Open data healthcare ecosystems
Blog: End to End BPM
Have you ever wondered about the possibilities if more anonymized data was used to fight the biggest challenges on earth? From climate change, food security and healthcare for example?
Have you ever come across the idea that no entity is able to collect the full spectrum of available data that represents a domain of body of knowledge? – well, some distinguished companies, which their business model based on advertising think they can (“I want your data”) – however, if you consider about the way anatomy is studied and perceived it is a reductionist decomposition – the respiratory system, the cardiovascular system – results in a design contradiction because we humans are a distributed complex system that equalizes itself as a whole, despite we created these walls of separation, that ended up of generating data silos. It makes me remember in the retail industry the concept of the customer golden record, the aggregation of all our transactions, wishes, wants and emotions broadcast in social media. Since healthcare is organized by specialties, as a result of the decomposition of human anatomy into sub systems, data may not be available in a single institution. Also, important data sources as patient self-generated data are not managed by healthcare providers and are an important data source about our uniqueness as a human being.

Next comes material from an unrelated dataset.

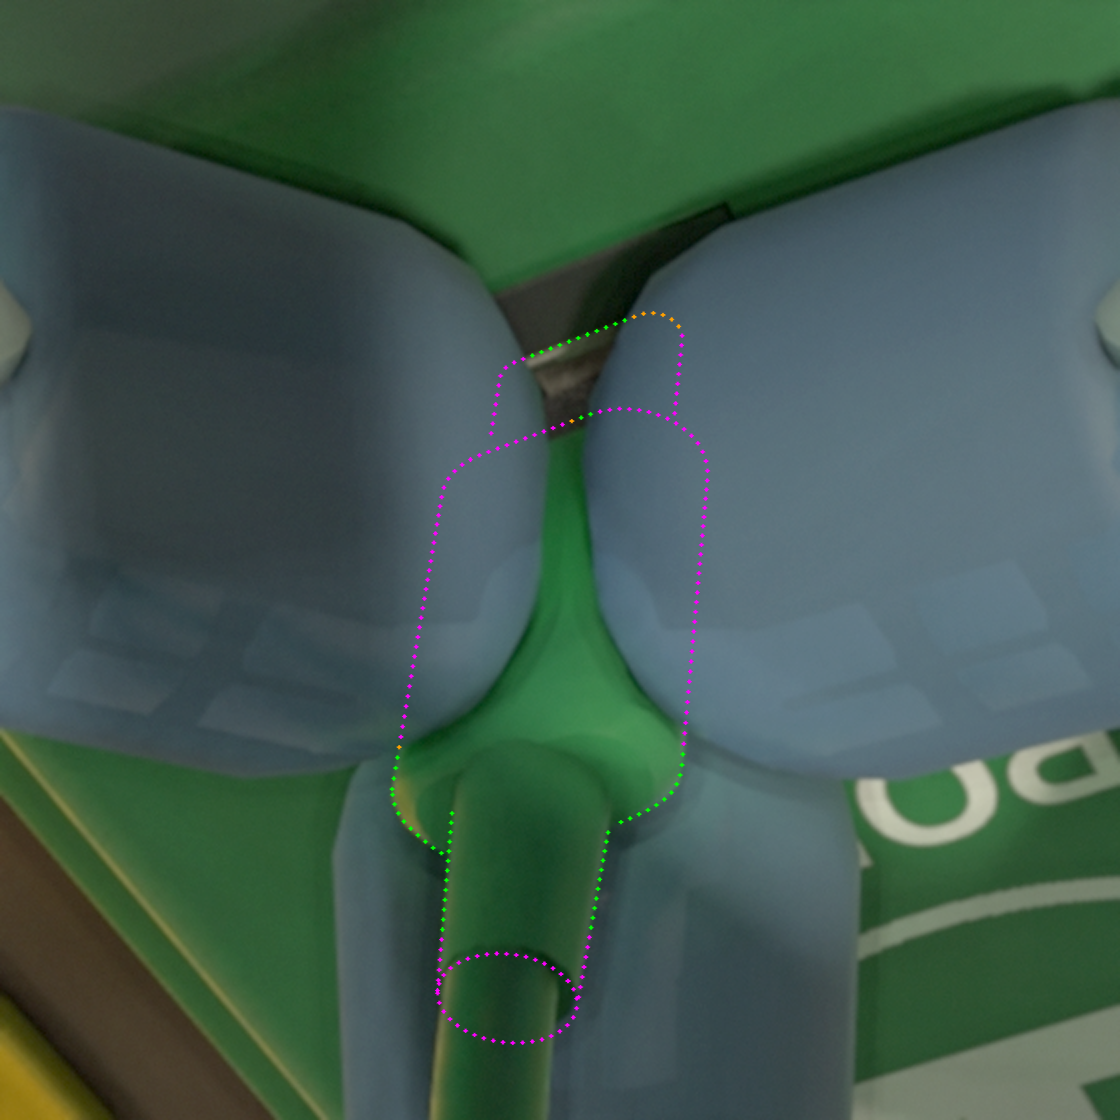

Personal health information that health care providers and payers, must make available to an individual, such as their current and past medical conditions and care received; and longitudinal information that is of general interest and should be widely available to the patient to facilitate coordinated care and improved patient outcomes to the point on understanding failure to fill a prescription, or receive therapies, that can indicate that the individual has had difficulty financing a treatment plan or adopt it once he does not believe it makes him feel better.
We should on one hand avoid inflating expectations in particular claims about making general assumptions about understanding or finding generality and potential solutions – for example, targeting populations in different regions in the same country – but we should not create barriers to ourselves about the potential of making more anonymized data to address at it seems unreachable challenges.
As we are being influenced by adopting open science, as an evolution of open source, this creates new opportunities around exploring these possibilities:
- Healthcare data lakes to be used to interoperate ontologies for learning object retrieval and reuse from local to global ontology. In this way, data lakes were exploited to extract information from heterogeneous data sources and generate real-time statistics and reports.
- Create statistical models based on collecting population data from preceding patients and study partners, that provide valuable insight about prediction of disease development in patients with the same similarity.
- Generate synthetic data parameterized within the range that represents a wider population, sex, age, weight, diet, degree of physical activity, and societal environment to explain the mechanisms underpinning inter-individual variability in therapy response and to identify sub-populations at higher risk.
- Amplifying the possibilities of using federated learning for novel algorithms on image classification, object detection, image colorization and video rendering.
- Enable a pathway to expose fewer patients to experimental therapies by relying on other sources of evidence. It can offer an opportunity to investigate aspects of medical device performance in many more clinically relevant cases. Statistical models can be used to collect a representative virtual patient cohort, and mechanistic models can then be used to simulate the medical device behavior under defined scenarios.
- Much is being discussed about the benefits of platform business. In the concept of the wider healthcare industry platform, population health is a key area for governments that want to progress on healthcare education, shifting habits that will have a positive impact on quality of life and decrease cost of care, understand how to drive investments and policy formulation to reduce or prevent the most common diseases. Paying it forward to governments also brings benefits of supplement data that will enrich advancements in healthcare.